Und es gibt auch die Probleme, die dem Genre immer anhaften: Schnell wird man durch Nebenmissionen abgelenkt. Aloy sagt zwar, wie dringend sie das große Problem lösen muss – wenn die Spielenden es wollen, sitzt sie aber trotzdem stundenlang vor einem packenden Brettspiel oder sammelt Zutaten für einen gestressten Koch. Und wer größere Pausen zwischen seinen Spiel-Sessions hat, stellt sich schnell die Frage: «Was wollte ich gleich noch mal als Nächstes machen?»
Optimismus statt Verfall und Dystopie
Gleichzeitig bietet «Horizon Forbidden West» noch ein bisschen mehr in der Fülle an postapokalyptischen Open-World-Spielen: Eine optimistische Perspektive für die Erde nach einem katastrophalen Weltuntergang.

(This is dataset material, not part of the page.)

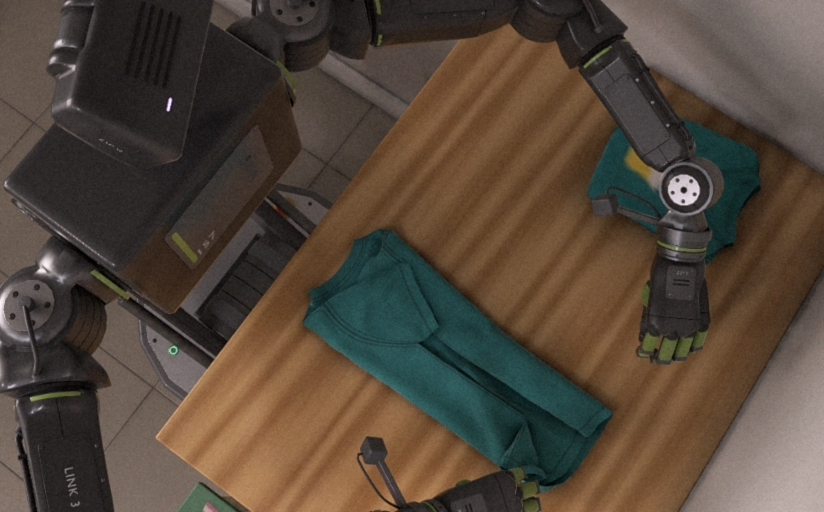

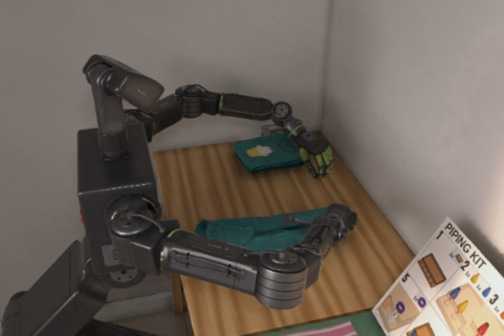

Es ist keine zombie- oder mutanteninfizierte Hölle, sondern ein neuer Start für eine sich entwickelnde Menschheit. Und trotz ihrer Gefahren bewegt man sich gern durch diese Welt – an der Seite einer tollen, sympathischen, wachsenden Protagonistin.
«Horizon Forbidden West» erscheint am 18. Februar für Playstation 4 und 5. Es kostet rund 70 Euro und ist ab 12 Jahren freigegeben.